OK, so the carry bit covers any case of unsigned overflow. What about overflow for signed values?
Question 4 Considering how two's complement works, is wrapping around zero necessarily a problem when adding signed values? If not, in what case is it OK?
Answer 4
Question 5
So if wrapping around zero is OK in two's complement operations, what is not OK? Assuming
Answer 5
For instance, adding 100+50 in signed values results in what would be unsigned 150, but is signed -106, because that 127/-128 boundary was crossed.
But, how do we know whether the operation crossed it?
Can overflow occur if we add a positive and a negative?
Answer 6
So, to get overflow, we need to add two positives, or two negatives. Putting that differently, the MSBs of the two operands must be the same for an overflow to be possible.
So, what kind of result do we get from signed overflow when adding same-sign operands? Say we add two 8-bit positive values like 120 and 110. They'd sum to 230 in unsigned form, but what is that in signed form? Answer the same question for adding -120 and -110.
Answer 7
Even adding -128 and -128 results in 0, not a negative value. And adding 127 and 127 results in -2, not a nonnegative value.

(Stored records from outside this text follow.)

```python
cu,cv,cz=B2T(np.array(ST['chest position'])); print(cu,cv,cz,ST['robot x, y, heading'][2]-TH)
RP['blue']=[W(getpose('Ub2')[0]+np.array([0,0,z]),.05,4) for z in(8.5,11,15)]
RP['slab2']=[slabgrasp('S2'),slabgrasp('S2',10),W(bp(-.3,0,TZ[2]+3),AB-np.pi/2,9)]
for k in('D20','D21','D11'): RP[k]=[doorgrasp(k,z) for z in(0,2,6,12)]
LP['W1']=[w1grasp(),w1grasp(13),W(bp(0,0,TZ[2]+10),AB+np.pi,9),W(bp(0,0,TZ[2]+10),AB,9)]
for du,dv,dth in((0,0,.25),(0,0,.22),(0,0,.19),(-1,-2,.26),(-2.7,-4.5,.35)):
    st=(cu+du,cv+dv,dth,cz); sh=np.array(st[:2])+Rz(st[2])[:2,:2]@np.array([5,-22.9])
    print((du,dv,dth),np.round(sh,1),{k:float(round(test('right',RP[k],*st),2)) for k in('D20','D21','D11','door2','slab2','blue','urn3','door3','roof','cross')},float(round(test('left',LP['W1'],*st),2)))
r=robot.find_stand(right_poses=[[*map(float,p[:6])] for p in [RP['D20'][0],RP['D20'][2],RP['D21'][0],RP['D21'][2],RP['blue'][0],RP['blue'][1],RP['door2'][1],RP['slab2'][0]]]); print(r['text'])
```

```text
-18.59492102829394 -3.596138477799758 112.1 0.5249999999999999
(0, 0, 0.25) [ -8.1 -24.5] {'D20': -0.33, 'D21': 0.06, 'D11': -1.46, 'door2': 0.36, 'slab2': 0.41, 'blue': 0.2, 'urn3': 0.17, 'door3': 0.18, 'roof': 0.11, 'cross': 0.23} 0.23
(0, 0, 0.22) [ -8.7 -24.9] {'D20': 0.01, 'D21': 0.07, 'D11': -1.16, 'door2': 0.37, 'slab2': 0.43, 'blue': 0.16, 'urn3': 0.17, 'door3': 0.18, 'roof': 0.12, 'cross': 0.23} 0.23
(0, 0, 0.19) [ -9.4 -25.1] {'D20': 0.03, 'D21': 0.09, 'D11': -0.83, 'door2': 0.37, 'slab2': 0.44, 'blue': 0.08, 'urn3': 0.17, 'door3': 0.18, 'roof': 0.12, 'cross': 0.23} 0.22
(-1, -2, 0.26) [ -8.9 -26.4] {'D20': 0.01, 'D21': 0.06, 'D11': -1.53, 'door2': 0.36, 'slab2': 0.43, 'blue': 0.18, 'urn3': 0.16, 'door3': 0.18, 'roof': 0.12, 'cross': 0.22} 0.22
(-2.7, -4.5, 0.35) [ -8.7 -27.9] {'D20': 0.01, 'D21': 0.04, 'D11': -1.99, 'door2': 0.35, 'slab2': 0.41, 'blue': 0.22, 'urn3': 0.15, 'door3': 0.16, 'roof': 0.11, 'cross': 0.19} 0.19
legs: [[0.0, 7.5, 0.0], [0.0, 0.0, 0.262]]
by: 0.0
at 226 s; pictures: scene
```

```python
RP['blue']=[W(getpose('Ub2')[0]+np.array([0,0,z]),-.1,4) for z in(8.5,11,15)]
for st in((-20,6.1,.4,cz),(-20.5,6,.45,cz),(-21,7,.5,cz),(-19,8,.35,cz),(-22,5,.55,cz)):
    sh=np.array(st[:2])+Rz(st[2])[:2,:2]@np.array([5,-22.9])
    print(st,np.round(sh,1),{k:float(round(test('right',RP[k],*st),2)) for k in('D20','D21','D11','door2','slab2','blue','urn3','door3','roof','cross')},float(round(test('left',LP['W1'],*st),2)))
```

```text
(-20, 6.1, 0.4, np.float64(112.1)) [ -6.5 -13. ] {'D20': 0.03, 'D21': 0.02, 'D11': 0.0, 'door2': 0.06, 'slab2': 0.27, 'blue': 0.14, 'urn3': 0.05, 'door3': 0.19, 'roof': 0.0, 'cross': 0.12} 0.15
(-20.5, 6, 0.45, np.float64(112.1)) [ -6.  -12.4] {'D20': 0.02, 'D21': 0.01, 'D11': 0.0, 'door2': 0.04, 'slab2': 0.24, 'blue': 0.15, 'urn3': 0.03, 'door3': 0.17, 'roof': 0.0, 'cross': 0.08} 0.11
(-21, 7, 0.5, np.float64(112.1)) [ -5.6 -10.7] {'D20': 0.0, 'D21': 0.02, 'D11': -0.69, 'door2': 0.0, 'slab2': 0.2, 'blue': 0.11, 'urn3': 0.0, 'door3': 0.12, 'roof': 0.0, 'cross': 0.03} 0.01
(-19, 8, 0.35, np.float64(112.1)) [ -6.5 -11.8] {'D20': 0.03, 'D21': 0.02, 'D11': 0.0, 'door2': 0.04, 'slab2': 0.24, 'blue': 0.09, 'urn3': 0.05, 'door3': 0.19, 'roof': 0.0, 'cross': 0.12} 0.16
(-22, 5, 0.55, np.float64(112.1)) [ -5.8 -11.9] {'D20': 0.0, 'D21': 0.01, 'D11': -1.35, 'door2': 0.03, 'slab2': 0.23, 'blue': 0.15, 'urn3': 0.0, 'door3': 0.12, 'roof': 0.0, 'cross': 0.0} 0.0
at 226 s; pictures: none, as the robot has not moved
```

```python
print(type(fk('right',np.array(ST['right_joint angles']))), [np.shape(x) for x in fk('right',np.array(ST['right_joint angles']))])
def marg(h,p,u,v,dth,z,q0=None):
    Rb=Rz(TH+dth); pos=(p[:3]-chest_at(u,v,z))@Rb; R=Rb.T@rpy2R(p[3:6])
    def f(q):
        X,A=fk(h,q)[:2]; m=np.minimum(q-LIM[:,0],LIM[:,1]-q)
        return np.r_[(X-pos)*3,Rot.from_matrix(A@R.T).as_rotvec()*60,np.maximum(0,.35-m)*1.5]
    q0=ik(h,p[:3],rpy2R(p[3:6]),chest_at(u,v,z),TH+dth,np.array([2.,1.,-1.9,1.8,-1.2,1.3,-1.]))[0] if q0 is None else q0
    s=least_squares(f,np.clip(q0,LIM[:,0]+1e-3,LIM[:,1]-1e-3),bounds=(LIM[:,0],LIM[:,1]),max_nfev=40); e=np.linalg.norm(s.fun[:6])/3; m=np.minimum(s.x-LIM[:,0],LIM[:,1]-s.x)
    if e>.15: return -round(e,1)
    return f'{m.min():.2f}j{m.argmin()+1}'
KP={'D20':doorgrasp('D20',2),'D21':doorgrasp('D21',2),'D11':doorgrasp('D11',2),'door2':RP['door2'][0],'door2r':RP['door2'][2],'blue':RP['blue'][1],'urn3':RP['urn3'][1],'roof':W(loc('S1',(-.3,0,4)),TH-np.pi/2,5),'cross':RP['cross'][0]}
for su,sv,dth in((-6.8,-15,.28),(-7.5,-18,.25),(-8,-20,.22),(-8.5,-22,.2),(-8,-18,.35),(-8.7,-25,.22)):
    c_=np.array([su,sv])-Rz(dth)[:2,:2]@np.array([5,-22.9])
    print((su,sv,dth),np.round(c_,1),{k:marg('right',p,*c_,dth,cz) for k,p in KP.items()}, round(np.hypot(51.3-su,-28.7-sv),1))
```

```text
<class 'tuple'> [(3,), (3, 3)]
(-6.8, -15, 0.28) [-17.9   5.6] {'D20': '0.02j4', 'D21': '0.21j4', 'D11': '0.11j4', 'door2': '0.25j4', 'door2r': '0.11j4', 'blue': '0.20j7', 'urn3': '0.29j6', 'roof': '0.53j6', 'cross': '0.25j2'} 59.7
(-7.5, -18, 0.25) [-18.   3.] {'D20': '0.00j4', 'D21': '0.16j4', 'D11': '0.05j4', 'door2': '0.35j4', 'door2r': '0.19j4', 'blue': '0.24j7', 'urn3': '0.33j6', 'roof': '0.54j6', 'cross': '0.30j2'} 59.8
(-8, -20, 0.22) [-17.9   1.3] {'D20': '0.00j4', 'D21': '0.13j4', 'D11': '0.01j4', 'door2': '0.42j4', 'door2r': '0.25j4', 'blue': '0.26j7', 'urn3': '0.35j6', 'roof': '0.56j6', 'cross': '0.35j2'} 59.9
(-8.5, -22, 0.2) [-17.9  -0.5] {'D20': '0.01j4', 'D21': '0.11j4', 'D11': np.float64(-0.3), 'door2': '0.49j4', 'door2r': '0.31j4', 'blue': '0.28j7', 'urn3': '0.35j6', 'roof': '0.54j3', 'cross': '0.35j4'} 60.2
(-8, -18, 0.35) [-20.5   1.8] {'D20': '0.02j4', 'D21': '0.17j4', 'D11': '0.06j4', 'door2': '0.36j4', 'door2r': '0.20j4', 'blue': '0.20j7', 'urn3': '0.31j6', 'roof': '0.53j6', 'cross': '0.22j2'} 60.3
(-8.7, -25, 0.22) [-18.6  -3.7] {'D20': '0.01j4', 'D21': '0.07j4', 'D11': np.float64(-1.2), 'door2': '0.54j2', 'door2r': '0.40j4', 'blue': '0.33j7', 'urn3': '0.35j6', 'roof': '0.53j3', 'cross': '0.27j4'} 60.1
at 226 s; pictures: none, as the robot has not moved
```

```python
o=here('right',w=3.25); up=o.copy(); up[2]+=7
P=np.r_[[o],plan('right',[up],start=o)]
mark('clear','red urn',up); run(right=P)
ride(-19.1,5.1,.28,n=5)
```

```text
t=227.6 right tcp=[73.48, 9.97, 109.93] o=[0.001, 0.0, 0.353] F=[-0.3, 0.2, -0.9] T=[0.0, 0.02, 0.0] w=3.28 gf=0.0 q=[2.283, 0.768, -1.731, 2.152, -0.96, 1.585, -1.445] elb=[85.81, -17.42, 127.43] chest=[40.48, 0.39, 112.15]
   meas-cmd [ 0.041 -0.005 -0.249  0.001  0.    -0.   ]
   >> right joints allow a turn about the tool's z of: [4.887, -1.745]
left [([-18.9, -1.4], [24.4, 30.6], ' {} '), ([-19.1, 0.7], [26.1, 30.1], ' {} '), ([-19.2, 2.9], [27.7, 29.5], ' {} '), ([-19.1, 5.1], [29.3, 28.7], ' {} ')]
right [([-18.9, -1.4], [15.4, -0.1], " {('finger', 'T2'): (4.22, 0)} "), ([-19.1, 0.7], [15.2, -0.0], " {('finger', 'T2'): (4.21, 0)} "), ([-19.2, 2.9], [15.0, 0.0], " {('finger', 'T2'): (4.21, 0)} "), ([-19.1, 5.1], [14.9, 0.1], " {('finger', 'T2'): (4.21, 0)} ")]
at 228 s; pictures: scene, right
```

So, the "acid test" of signed overflow is that the two added values have the same sign, both negative or both positive, but the result has the opposite sign.
This condition is what the PSR V flag detects. (V is for oVerflow.)
OK, so we have both the C flag for going across the zero boundary, and the V flag for going across the 127/-128 boundary. (Or, actually whatever the two's complement boundary is for the values being added. 32-bit addition sets the V flag if the result crosses the 2,147,483,647/-2,147,483,648 boundary, for instance.)
How does the CPU know whether we're doing signed or unsigned math? There aren't different assembly instructions for the two forms. It's all the same hardware doing the same operations; remember the distinction between signed and unsigned is just a viewpoint. So, the CPU sets both C and V flags, and it's up to us to choose which one to test if we want to know whether there was an overflow.
Such tests are sometimes done at the assembly level, but most compiler-generated assembly leaves it up to the programmer to be sure no overflow occurs, since the overhead of testing every operation would slow down the program. That's one reason for knowing the symptoms of overflow. If you add two unsigned values and get a smaller unsigned value, or if you subtract unsigned values, and get a larger unsigned value, that's arithmetic overflow. Likewise if you do add operations on two positive signed values and get a negative value, or vice versa, that's overflow.